2026 Indian Tamil-language political crime drama film

Lakshmikanthan Kolai Vazhakku is a 2026 Indian Tamil-language political crime drama film co-written and directed by Dayal Padmanabhan. The film stars Vetri and Rangaraj Pandey in the lead roles. It was released theatrically on 10 July 2026.

== Premise ==
The film explores themes of power, justice, and conspiracy, unfolding through a complex criminal investigation and its political ramifications.

== Production ==

The film was directed by Dayal Padmanabhan, who also co-wrote the screenplay with Kavitha Bharathi. It was produced by K. V. Shabarreesh under the banners 2M Cinemas and D Pictures, with Dayal Padmanabhan serving as co-producer.

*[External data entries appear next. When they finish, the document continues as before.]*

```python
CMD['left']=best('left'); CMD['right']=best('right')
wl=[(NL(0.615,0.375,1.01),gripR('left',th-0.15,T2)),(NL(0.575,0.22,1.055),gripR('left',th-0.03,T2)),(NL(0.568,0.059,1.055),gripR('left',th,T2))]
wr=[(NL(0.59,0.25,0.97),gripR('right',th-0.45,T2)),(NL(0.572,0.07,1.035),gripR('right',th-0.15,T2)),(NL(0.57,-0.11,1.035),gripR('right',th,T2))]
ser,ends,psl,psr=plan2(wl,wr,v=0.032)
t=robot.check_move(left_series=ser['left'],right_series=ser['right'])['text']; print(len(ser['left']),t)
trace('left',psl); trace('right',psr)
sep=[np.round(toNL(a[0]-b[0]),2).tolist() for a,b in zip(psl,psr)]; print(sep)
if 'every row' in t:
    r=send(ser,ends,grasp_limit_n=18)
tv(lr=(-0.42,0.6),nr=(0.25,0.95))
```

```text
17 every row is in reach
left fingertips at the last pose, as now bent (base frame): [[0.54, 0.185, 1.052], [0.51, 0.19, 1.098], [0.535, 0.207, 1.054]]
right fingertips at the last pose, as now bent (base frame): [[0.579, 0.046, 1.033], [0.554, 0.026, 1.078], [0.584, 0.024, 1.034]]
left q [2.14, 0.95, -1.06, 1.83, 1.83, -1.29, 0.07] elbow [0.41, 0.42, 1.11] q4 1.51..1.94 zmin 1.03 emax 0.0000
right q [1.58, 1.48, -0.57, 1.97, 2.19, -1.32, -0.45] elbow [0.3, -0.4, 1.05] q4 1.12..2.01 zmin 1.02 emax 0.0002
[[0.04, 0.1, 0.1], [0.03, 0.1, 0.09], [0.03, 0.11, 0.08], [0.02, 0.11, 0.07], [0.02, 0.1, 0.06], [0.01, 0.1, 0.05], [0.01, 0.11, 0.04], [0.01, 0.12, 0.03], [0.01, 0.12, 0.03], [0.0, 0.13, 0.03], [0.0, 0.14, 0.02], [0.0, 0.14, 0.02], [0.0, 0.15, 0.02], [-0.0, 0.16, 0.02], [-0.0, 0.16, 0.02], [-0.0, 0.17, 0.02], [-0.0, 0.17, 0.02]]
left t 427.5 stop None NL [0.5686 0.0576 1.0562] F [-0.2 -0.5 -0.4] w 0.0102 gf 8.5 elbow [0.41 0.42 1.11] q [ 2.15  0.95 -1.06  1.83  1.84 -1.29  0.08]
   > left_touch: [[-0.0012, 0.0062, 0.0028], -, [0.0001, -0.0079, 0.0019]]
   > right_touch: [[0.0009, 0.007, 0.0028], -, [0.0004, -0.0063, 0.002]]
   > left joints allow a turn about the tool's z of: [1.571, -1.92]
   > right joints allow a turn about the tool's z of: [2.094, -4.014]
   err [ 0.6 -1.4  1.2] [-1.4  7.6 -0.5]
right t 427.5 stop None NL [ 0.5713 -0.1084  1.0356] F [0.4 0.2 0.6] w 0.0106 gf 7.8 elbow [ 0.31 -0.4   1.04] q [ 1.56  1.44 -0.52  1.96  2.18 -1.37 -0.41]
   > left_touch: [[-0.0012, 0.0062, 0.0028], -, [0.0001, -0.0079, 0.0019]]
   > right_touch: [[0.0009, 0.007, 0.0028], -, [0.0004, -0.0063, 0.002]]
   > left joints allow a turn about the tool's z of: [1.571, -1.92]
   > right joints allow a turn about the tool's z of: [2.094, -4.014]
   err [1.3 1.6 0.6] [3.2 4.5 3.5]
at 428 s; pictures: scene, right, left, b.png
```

Principal photography was captured by cinematographer M. V. Panneerselvam. Editing was handled by Bhoopathy Vedhagiri, while the film's score and soundtrack were composed by Darbuka Siva.

== Release and reception ==
Lakshmikanthan Kolai Vazhakku was released theatrically on 10 July 2026. Abhinav Subramanian of The Times of India said that "Vetri is adequate and does what he can to carry the film. The melodrama surrounding his family, with members weeping on cue, lays it on thick where restraint would have served better. Rangaraj Pandey is the more watchable presence, lending the jailer a composed authority the film needs more of." Ashwin S of the Cinema Express said that "Lakshmikanthan Kolai Vazhakku could have been a proper 'karuthu' padam, but is instead let down by the very calculated nature of the writing."

Dina Thanthi wrote that the realistic scenes are the strength of the film. Maalai Malar stated that overall, it is not just a film about a murder case and has emerged as a socially conscious film.